The killing of Hans Otto was one of the first atrocities performed on behalf of the Hitler government to gain widespread media coverage outside Germany. Within the country, however, the Minister for People's Enlightenment and Propaganda, Joseph Goebbels, placed a ban on the reporting of the death. There was also a general prohibition on attending Otto's funeral, which was paid for by Gustaf Gründgens, another star of the Berlin stage.

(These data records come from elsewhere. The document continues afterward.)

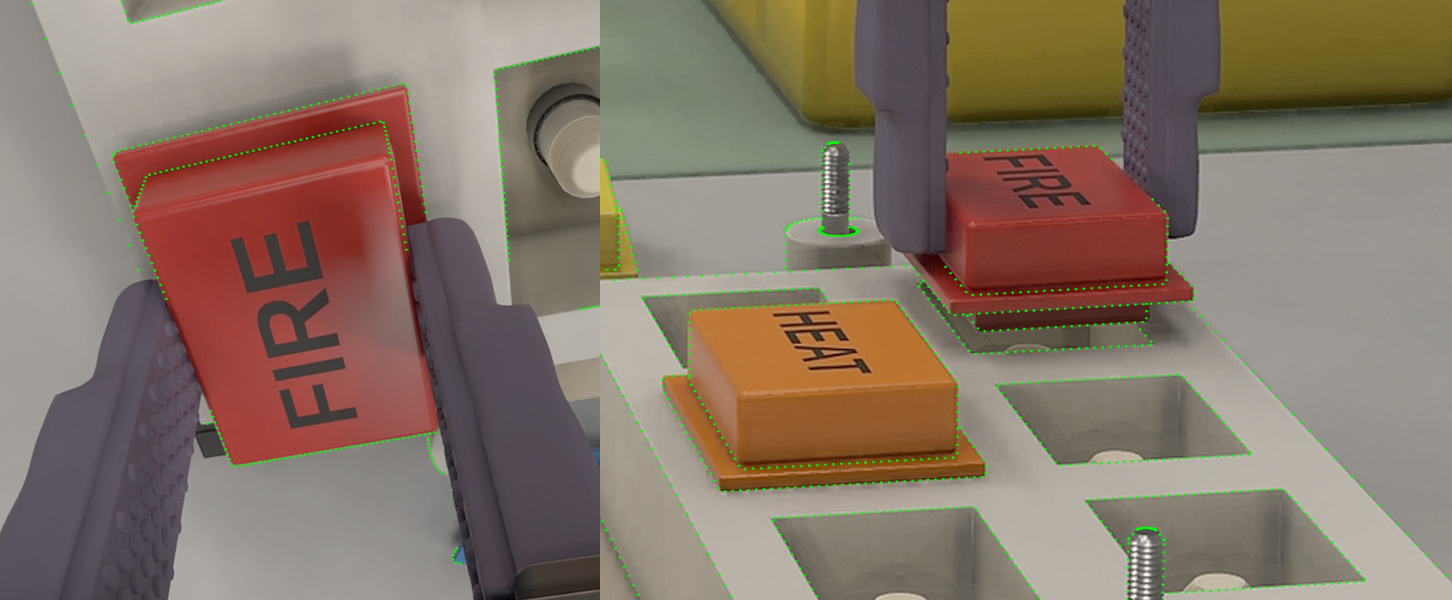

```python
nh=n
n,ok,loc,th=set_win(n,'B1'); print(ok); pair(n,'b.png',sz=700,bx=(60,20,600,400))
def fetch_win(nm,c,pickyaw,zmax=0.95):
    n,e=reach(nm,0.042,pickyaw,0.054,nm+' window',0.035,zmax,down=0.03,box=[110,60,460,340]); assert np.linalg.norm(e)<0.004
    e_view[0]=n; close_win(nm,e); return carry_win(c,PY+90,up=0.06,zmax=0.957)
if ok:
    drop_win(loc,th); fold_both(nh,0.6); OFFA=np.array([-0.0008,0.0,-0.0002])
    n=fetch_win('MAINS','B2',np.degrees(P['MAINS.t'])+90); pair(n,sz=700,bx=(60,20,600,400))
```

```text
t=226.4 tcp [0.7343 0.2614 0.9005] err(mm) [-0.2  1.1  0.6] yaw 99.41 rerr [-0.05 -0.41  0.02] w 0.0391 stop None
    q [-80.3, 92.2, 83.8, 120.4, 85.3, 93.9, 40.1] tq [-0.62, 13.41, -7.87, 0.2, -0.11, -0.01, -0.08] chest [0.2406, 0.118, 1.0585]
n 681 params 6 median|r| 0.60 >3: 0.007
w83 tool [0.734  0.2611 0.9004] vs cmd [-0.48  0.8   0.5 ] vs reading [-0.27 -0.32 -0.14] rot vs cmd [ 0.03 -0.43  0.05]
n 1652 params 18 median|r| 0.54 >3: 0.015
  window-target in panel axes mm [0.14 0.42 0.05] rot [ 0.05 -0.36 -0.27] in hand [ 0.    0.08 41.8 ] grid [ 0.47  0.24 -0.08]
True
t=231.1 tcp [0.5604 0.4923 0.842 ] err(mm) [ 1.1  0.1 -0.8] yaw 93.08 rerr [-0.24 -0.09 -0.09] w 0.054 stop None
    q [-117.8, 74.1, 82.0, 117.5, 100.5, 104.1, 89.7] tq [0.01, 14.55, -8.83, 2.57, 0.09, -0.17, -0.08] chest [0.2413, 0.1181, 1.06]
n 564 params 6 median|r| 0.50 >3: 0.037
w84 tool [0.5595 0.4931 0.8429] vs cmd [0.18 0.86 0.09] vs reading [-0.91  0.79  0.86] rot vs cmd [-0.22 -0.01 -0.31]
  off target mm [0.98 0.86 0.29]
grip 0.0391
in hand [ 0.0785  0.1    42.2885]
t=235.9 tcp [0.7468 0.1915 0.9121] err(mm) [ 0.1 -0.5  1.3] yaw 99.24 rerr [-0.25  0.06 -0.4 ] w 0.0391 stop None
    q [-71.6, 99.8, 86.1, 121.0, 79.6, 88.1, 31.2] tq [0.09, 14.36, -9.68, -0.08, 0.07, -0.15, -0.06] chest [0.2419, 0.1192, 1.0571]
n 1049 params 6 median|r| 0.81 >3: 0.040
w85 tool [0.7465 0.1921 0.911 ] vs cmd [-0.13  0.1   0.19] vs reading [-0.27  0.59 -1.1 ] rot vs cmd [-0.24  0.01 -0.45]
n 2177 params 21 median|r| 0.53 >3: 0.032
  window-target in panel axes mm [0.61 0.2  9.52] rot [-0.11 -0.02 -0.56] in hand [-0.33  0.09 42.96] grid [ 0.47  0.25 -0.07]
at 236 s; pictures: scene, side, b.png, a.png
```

Even Gründgens did not dare to attend the event, however.

=== Gerhard Hinze ===
The Hamburg actor Gerhard Hinze, usually identified by his later name as Gerard Heinz, was arrested at the same time as Hans Otto. Much of what is known of Hans Otto's final days came to public notice only twelve years later, after 1945, when Hinze felt at liberty to share his information.

== Burial ==
The physical remains of Hans Otto was laid to rest on 29 November 1933 at Berlin-Wilmersdorf not in the main cemetery there, but at the Stahnsdorf Cemetery close by. The cause of death, which had to be recorded before the burial could proceed, was entered as "suicide by jumping off the roof of a house". (Note: "Selbstmord durch Absprung vom Dach eines Hauses") The true circumstances of Otto's death were not officially recorded at the time. After a long campaign, his grave was promoted to the status of "Berlin Grave of honour" ("Ehrengrabstelle des Landes Berlin").

== Celebration ==

- Klaus Mann referenced Hans Otto in 1936 with the character "Otto Ulrichs" in his controversial novel Mephisto, published, in the first instance, from exile while Mann was living in Amsterdam.
- The "Potsdamer Schauspielhaus" (theater) was renamed in October 1952 as the "Hans Otto Theater"

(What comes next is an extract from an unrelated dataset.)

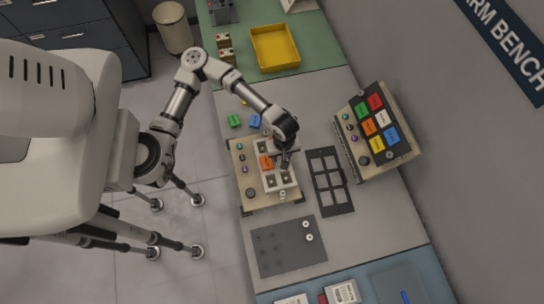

- In 1967 the "Leipzig Theater Academy" had its name lengthened, becoming the "Theaterhochschule 'Hans Otto' Leipzig". After the academy was closed down in 1992, the "Hans Otto" soubriquet was transferred to the Drama Institute at the newly reconfigured and enlarged Leipzig University of Music and Theatre.
- Several streets in Germany have been named "Hans-Otto-Straße" ("Hans Otto Street"). There are examples in Berlin Gera and Leipzig.

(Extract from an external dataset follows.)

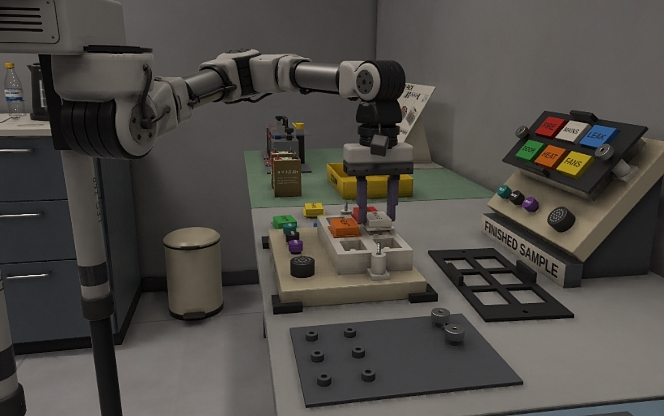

- Under the "German Democratic Republic" (1949-1990) the regional theatres took part in the "Hans-Otto-Wettbewerb" (competition) in which the winner received a portrait-bust of Hans Otto. This "Hans Otto Prize" was revived since 2000, with support from the "Kleine Freiheit" (loosely, "Small Freedoms") arts association of Dresden.
- Under the "German Democratic Republic" (1949-1990) the "Hans Otto Medal" was an annual performance arts award. Noted recipients included the Fambach People's Choir in 1978 and, in 1985, the actress Elisabeth Bergner.
- Stolpersteine to his memory have been placed outside the houses in which Hans Otto lived in Berlin-Moabit, and in which he was born in Dresden.